Halley Stewart was now wealthy.  He did not think it wrong to make money; he paid his workforce well and insisted that after the employers had received an adequate return, the balance should be used for the community.  He disposed of his money from his office in the Red House, including for the establishment of the model village of Stewartby in 1926.

Focus on Harpenden

He raised money to increase the salaries of Congregational Ministers in Hertfordshire and established a scholarship fund for Harpenden students.  He contributed £500 towards the site of the Luton Road Mission Hall and was generous to the Vaughan Road Church.  The first was opened in a room at the Red House.  He founded the Harpenden Liberal Association.  When the Rothamsted Estate was for sale he contributed £500 to Sir John Russell’s appeal to buy the Manor House and farm for the Lawes Agricultural Trust and ‘purchased for the village the Manorial Rights of Harpenden Common’ at a cost of £2,500 – now vested in the Harpenden Town Council: we thus have one of the few Commons really owned by the people.

The decision to establish a Nursing Centre and Clinic at 40 Luton Road together with the simple granite cross on Church Green owed much to Halley’s firmly expressed view that the memorial to those who fell in the First World War should serve present and future generations.
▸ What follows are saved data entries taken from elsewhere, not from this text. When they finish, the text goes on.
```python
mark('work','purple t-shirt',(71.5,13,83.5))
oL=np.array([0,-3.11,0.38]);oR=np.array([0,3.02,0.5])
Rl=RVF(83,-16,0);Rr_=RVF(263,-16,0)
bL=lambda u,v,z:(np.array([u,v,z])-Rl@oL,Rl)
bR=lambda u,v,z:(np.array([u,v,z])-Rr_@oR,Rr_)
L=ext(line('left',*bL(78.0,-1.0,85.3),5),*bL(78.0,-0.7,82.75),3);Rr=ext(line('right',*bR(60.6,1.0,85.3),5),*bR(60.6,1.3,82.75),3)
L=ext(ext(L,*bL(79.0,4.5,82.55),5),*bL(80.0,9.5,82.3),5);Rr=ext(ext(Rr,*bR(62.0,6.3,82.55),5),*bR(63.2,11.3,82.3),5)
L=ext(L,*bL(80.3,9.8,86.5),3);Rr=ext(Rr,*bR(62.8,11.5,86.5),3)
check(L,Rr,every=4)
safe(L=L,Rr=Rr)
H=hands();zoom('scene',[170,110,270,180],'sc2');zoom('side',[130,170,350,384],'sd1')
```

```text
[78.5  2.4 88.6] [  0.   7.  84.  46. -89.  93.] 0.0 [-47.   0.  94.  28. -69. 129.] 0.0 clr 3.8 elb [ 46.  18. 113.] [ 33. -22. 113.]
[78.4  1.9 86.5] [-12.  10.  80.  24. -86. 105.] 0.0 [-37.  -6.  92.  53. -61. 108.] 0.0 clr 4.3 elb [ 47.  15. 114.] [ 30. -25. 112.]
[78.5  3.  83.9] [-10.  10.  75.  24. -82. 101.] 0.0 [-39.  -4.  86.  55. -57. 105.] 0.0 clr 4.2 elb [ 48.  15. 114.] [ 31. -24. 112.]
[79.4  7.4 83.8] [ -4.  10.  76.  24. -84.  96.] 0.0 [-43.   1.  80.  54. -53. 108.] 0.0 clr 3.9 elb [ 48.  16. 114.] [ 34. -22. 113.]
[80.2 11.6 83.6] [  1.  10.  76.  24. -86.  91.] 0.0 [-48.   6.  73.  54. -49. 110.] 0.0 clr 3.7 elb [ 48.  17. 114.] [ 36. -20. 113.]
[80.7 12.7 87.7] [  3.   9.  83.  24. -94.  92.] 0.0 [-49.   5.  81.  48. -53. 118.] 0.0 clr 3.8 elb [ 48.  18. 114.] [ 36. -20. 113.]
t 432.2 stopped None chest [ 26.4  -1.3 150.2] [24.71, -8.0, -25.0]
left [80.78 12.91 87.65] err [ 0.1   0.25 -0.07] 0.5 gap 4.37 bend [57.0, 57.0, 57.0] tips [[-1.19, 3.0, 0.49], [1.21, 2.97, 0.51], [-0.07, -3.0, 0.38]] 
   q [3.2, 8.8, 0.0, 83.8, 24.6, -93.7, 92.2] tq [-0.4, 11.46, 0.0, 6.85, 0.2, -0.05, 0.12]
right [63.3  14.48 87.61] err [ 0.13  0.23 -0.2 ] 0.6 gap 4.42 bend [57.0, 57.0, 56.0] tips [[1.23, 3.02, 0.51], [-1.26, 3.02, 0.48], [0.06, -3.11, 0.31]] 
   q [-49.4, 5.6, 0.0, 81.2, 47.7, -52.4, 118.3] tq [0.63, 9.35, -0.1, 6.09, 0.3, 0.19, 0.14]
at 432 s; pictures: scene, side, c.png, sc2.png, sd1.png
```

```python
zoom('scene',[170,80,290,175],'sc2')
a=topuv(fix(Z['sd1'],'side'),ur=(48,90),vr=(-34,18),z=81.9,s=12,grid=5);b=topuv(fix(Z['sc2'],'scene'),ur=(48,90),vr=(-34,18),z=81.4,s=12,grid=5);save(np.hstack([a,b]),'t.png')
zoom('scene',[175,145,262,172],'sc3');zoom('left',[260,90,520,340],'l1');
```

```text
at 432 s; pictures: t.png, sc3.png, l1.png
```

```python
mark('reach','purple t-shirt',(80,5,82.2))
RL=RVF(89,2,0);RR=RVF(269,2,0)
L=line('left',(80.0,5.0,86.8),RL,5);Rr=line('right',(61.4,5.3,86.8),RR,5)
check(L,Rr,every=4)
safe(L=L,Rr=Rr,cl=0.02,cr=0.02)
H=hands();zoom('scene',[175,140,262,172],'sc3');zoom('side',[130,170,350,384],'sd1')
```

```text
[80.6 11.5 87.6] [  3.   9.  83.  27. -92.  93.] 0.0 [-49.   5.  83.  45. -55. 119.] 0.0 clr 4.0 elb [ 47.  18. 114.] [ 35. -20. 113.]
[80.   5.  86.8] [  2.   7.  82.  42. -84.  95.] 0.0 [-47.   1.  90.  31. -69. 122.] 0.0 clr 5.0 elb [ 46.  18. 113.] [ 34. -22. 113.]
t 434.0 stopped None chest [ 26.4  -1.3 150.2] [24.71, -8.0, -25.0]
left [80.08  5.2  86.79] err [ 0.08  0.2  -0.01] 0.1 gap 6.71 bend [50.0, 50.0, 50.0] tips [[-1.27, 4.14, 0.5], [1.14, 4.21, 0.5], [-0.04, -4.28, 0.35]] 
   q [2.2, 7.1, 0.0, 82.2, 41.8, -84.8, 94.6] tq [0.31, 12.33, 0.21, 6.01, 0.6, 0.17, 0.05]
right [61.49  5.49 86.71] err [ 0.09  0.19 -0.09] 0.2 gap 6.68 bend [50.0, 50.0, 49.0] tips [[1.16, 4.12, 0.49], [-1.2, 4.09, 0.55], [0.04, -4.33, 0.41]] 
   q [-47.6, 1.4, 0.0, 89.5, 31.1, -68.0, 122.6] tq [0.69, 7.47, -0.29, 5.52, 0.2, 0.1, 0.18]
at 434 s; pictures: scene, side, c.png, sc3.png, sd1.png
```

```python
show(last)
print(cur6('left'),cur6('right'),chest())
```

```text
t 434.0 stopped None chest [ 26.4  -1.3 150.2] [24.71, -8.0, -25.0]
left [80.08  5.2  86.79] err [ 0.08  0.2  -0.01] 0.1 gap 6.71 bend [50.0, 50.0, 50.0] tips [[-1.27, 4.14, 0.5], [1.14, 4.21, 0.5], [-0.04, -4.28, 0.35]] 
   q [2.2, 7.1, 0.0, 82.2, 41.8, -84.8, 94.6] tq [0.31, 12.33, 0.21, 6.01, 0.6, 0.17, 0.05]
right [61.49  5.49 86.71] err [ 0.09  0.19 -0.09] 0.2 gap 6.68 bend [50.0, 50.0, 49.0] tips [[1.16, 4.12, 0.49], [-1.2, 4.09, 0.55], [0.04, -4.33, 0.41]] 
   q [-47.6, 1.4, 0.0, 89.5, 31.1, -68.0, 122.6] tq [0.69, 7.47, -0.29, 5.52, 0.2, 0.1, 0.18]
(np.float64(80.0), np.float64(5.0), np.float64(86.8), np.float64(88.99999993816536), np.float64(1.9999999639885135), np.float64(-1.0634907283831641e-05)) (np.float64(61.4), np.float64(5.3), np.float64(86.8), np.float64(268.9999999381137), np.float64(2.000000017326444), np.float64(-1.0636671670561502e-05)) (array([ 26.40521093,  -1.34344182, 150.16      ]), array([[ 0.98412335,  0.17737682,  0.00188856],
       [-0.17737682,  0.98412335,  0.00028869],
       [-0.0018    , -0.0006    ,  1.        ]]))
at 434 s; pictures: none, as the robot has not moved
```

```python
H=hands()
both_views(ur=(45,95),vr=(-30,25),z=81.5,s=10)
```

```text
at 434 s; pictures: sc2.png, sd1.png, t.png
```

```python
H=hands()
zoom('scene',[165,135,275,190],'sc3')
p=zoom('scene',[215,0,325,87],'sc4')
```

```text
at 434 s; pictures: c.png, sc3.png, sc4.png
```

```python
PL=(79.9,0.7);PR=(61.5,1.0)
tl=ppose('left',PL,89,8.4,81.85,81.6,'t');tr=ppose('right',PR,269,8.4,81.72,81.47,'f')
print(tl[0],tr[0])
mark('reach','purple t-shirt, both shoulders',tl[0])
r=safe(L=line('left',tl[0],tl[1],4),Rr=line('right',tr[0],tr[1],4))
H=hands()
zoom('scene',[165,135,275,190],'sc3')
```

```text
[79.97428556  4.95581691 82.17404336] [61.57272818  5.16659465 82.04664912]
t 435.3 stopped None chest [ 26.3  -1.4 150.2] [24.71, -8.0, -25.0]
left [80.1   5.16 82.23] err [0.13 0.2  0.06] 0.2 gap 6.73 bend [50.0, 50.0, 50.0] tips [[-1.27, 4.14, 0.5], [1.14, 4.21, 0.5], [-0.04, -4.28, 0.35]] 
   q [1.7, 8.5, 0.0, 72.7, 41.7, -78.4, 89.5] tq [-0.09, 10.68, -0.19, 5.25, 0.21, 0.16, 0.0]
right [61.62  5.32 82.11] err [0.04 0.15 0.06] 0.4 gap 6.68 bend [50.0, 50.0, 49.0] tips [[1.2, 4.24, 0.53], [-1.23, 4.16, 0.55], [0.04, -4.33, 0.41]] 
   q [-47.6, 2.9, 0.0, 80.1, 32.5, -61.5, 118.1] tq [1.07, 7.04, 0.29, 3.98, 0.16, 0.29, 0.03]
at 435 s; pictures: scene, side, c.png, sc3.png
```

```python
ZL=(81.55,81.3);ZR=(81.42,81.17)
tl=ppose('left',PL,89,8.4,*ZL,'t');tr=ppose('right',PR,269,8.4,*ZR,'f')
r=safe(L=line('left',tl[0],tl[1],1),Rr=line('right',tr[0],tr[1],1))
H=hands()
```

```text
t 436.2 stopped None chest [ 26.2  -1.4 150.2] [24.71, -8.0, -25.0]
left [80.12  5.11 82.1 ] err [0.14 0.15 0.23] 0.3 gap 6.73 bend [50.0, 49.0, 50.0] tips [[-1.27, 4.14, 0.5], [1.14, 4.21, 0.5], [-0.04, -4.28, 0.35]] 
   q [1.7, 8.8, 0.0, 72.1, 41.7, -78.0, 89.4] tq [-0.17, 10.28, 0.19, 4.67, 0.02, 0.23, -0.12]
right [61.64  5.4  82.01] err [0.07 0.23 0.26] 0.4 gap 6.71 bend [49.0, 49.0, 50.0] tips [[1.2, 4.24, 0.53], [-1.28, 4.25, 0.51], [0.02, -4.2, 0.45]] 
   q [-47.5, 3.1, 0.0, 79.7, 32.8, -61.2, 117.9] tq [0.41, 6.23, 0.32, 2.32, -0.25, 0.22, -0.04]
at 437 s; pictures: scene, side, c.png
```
In 1924 Halley Stewart set up his largest benefaction, the Halley Stewart Memorial Trust ‘to promote and assist pioneer research in medical, educational and religious fields’.  The Trust’s considerable benefaction of research over a very wide range of activities are still continuing and this work is worthy of wider public knowledge.

In 1929 Halley Stewart made over the Red House to the people of Harpenden, so that after his death it should be used as a Hospital.  He also left one quarter of the cost of necessary alterations, subject to the people of Harpenden raising the remainder.  In 1930 Halley’s portrait had been painted by John Frye Bourne, son of the Congregational Minister at that time, and in 1932 Halley was knighted for his benefactions.  He died in January 1937 just short of his hundredth birthday, having bequeathed the residual estate to the Trust ‘to serve the one family of which we are all members’

An appeals committee was formed to obtain Harpenden’s contribution to the necessary conversion and extension required to turn the Red House into a hospital.  Events included an elaborate carnival organised by Mrs Edwina Nott.  A local architect, Mr W.B.Binnie, gave his services free.  The Trust contributed a further sum to the appeal fund and, despite the war, the hospital opened in 1941 free of debt.

The Red House in Sir Halley Stewart’s day had its entrance in St Georges Walk, later named Stewart Road after him; the Carlton Road entrance and hence the somewhat unfortunate change of address came after the conversion to the Memorial Hospital.